Unintentional Security Flaws in Code: Automated Defense via Root Cause Analysis
Islam, Nafis Tanveer, Bethany, Mazal, Manuel, Dylan, Jadliwala, Murtuza, Najafirad, Peyman
Software security remains a critical concern, particularly as junior developers, often lacking comprehensive knowledge of security practices, contribute to codebases. While there are tools to help developers proactively write secure code, their actual effectiveness in helping developers fix their vulnerable code remains largely unmeasured. Moreover, these approaches typically focus on classifying and localizing vulnerabilities without highlighting the specific code segments that are the root cause of the issues, a crucial aspect for developers seeking to fix their vulnerable code. To address these challenges, we conducted a comprehensive study evaluating the efficacy of existing methods in helping junior developers secure their code. Our findings across five types of security vulnerabilities revealed that current tools enabled developers to secure only 36.2\% of vulnerable code. Questionnaire results from these participants further indicated that not knowing the code that was the root cause of the vulnerability was one of their primary challenges in repairing the vulnerable code. Informed by these insights, we developed an automated vulnerability root cause (RC) toolkit called T5-RCGCN, that combines T5 language model embeddings with a graph convolutional network (GCN) for vulnerability classification and localization.
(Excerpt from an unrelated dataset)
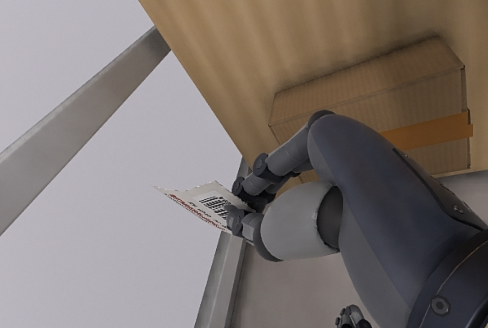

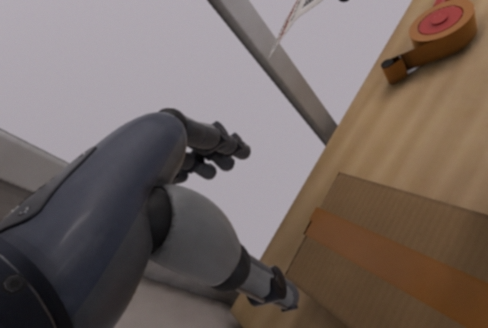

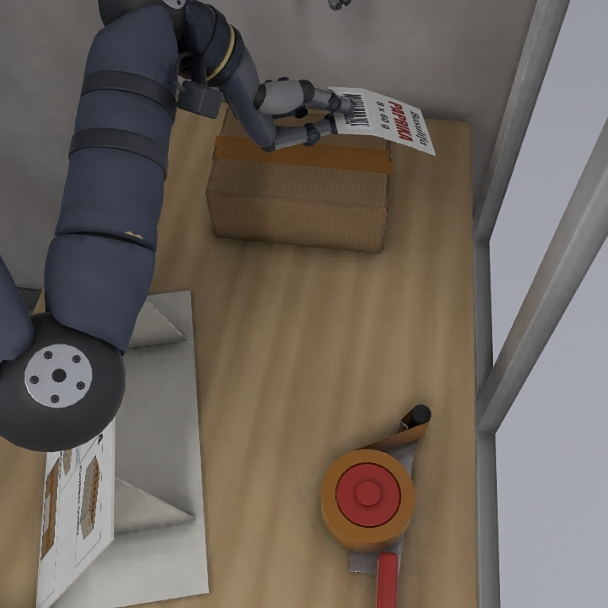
Additionally, we integrated DeepLiftSHAP to identify the code segments that were the root cause of the vulnerability. We tested T5-RCGCN with 56 junior developers across three datasets, showing a 28.9\% improvement in code security compared to previous methods. Developers using the tool also gained a deeper understanding of vulnerability root causes, resulting in a 17.0\% improvement in their ability to secure code independently. These results demonstrate the tool's potential for both immediate security enhancement and long-term developer skill growth.